Gold declines after dazzling rise

The main catalyst for the rally in the precious metal is the conflict between Russia and Ukraine. On Tuesday, tensions have subdued, triggering a sharp decline in gold.

According to the western media, Russia was meant to invade Ukraine on February 16.

Yesterday, there was turbulence in markets as many speculators were concerned about the probability of the so-called invasion. The shares of many companies fell drastically. Investors shifted their attention to safe-haven assets amid geopolitical risks.

The likelihood of Russia's attack on Ukraine increased the demand for gold. At the beginning of the week, it rose by 1.5%, reaching a 3-month high.

In the first half of Monday, the quotes climbed higher amid mixed news headlines. The price soared above the $1,880 mark, the highest level since summer.

However, gold failed to consolidate at the 8-month peak following news about the de-escalation of conflict.
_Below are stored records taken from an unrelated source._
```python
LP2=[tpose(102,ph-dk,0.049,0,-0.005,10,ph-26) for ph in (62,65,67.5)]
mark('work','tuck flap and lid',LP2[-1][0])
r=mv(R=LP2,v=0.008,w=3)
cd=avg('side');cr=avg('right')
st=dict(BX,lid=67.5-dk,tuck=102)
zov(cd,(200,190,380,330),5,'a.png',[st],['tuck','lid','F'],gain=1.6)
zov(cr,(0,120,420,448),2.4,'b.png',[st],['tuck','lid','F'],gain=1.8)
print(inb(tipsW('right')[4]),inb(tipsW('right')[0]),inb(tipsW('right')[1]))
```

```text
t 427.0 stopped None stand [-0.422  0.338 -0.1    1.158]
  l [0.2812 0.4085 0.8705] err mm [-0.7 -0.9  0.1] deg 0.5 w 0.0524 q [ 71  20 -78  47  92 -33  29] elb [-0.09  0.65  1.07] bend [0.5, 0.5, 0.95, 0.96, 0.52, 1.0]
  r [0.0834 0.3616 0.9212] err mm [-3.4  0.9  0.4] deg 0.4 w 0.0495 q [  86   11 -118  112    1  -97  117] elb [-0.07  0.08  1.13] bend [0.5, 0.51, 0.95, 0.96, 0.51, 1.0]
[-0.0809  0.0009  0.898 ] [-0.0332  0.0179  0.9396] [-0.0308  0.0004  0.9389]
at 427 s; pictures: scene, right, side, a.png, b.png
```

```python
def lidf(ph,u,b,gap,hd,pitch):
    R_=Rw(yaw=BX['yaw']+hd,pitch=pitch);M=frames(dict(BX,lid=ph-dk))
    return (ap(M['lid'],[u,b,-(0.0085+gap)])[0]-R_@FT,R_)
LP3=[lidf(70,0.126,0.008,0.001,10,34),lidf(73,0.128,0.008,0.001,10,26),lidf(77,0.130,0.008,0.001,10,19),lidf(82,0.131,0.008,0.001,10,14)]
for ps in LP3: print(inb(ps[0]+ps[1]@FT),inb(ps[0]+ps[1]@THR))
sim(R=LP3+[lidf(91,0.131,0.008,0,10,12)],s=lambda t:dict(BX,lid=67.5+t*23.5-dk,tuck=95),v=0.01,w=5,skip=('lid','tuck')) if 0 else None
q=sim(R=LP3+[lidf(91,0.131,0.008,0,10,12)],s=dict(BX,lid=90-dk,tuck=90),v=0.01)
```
As a result, demand for risky assets slightly rose.

Gold nosedived after the Russian Defense Ministry announced that some troops were pulling back from the Ukraine border to their military base. Russian President Vladimir Putin said on Tuesday that Russia is also willing to continue the discussion process. "We are ready to work further together. We are ready to go down the negotiations track," Putin pointed out.

The US stock market rebounded after a 3-day fall amid such statements. Shares of European companies also recouped losses.

Naturally, gold slid down due to risk appetite. On February 15, it closed a decrease of 1%, or $18.30, notching the biggest daily drop in 3 weeks. At the close of the session, gold was trading at $1,851.10.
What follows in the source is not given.